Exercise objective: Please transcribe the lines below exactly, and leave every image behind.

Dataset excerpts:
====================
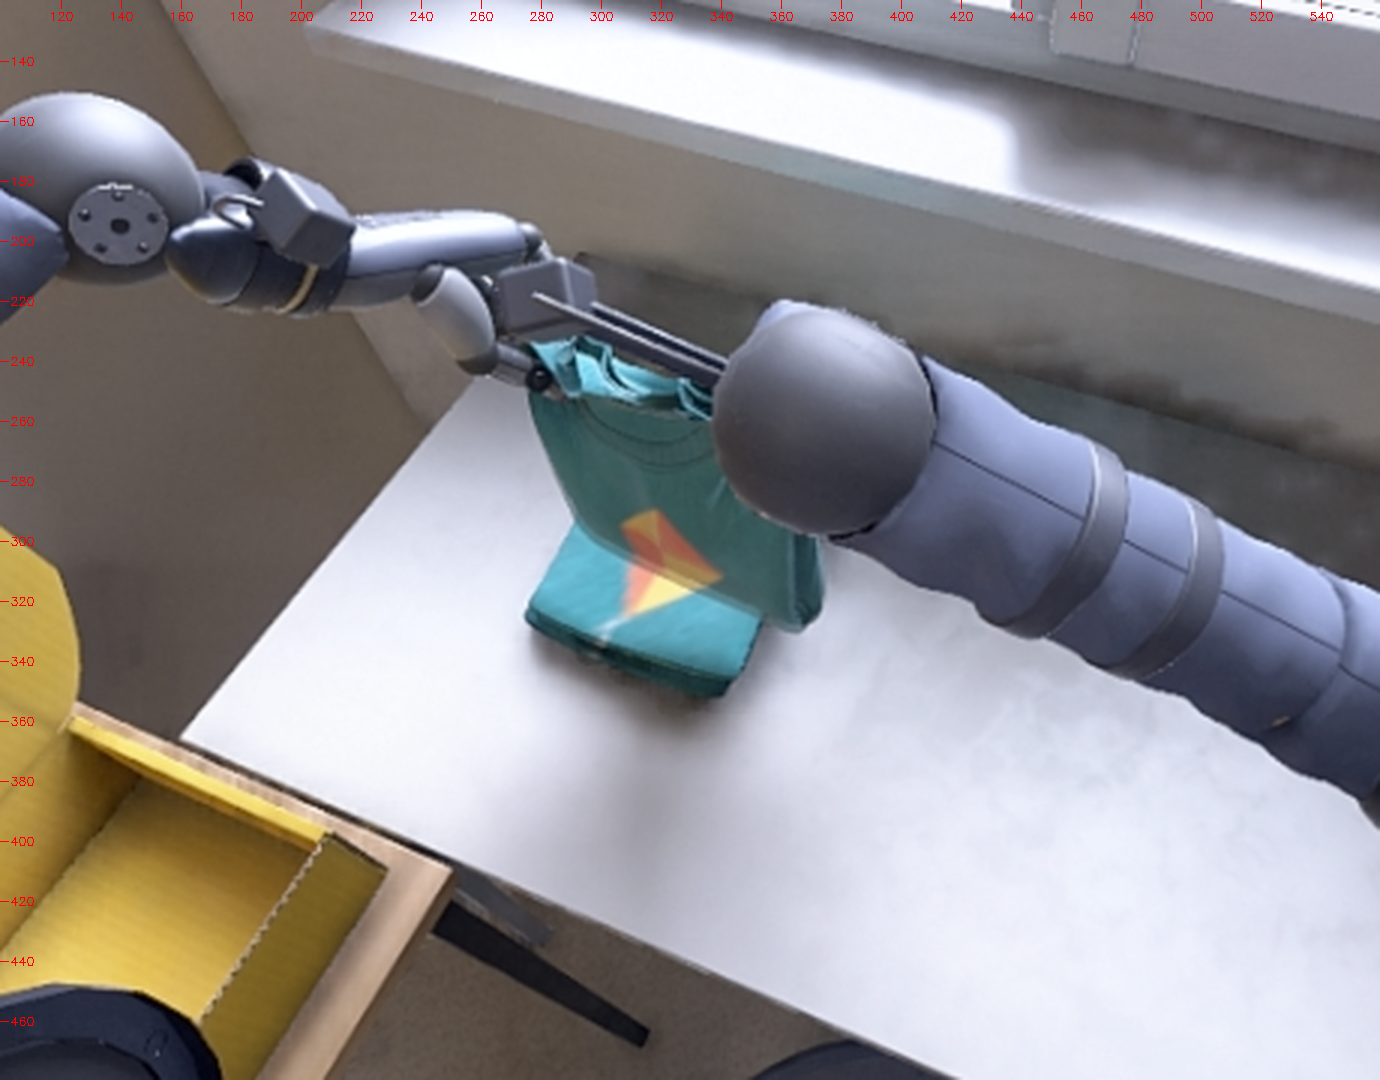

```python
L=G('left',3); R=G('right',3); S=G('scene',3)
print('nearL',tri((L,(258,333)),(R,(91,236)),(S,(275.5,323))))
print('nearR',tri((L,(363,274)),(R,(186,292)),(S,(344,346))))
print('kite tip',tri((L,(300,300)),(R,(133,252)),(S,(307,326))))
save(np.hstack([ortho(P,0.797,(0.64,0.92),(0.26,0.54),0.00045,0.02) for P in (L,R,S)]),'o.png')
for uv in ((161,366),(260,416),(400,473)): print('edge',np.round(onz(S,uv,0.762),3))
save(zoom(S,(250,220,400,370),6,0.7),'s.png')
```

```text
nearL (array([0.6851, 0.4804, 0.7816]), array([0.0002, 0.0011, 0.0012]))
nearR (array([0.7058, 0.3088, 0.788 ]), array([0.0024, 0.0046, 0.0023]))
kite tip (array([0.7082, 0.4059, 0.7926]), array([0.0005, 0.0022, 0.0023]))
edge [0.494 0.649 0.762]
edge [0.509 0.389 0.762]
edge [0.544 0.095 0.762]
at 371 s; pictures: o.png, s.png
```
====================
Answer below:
```python
L=G('left',3); R=G('right',3); S=G('scene',3)
print('nearL',tri((L,(258,333)),(R,(91,236)),(S,(275.5,323))))
print('nearR',tri((L,(363,274)),(R,(186,292)),(S,(344,346))))
print('kite tip',tri((L,(300,300)),(R,(133,252)),(S,(307,326))))
save(np.hstack([ortho(P,0.797,(0.64,0.92),(0.26,0.54),0.00045,0.02) for P in (L,R,S)]),'o.png')
for uv in ((161,366),(260,416),(400,473)): print('edge',np.round(onz(S,uv,0.762),3))
save(zoom(S,(250,220,400,370),6,0.7),'s.png')
```

```text
nearL (array([0.6851, 0.4804, 0.7816]), array([0.0002, 0.0011, 0.0012]))
nearR (array([0.7058, 0.3088, 0.788 ]), array([0.0024, 0.0046, 0.0023]))
kite tip (array([0.7082, 0.4059, 0.7926]), array([0.0005, 0.0022, 0.0023]))
edge [0.494 0.649 0.762]
edge [0.509 0.389 0.762]
edge [0.544 0.095 0.762]
at 371 s; pictures: o.png, s.png
```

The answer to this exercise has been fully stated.